Медицина в Москве

Причиной синдрома Хантера у детей является неполное расщепление в организме мукополисахаридов или по-другому ГАГ. В клетках при синдроме Хантера накапливается ГАГ из-за дефицита или отсутствия фермента iduronate-2-sulfatase (I2S). Часто при данной болезни поражается нервная система, что приводит к умственному отставанию. Также иногда заболевший может частично или полностью потерять слух.

Со временем симптомы болезни Хантера у ребенка становятся более заметными, например, появляются отличительные лицевые особенности, увеличивается живот. 

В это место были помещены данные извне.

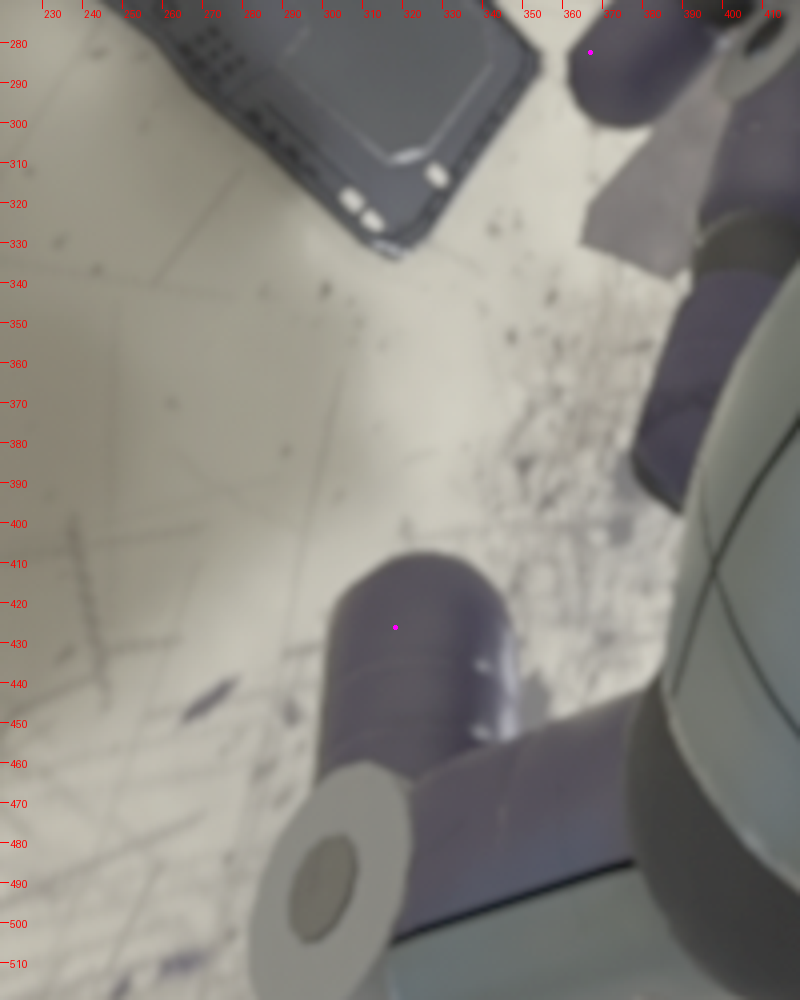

Кроме этого дети пораженные синдромом Хантера имеют одни общие физические особенности: увеличенный живот и большая голова.

Также к общим признакам можно отнести аномалии зубного ряда и короткую шею.

Как правило, данная болезнь имеет прогрессирующий характер и существенно снижает продолжительность жизни. По статистике данное заболевание встречается у 1 на 1 620 000 новорожденных. В случае если генетик-клиницист подозревает, что ребенок страдает синдромом Хантера, он может использовать различные тесты для точного определения диагноза. Часто семьи, где присутствует такой больной ребенок, желают узнать, скажется ли данный синдром при последующих беременностях.

На такой случай проводится пренатальная или дородовая диагностика. Эта диагностика способна распознать синдром Хантера даже на самых ранних сроках беременности.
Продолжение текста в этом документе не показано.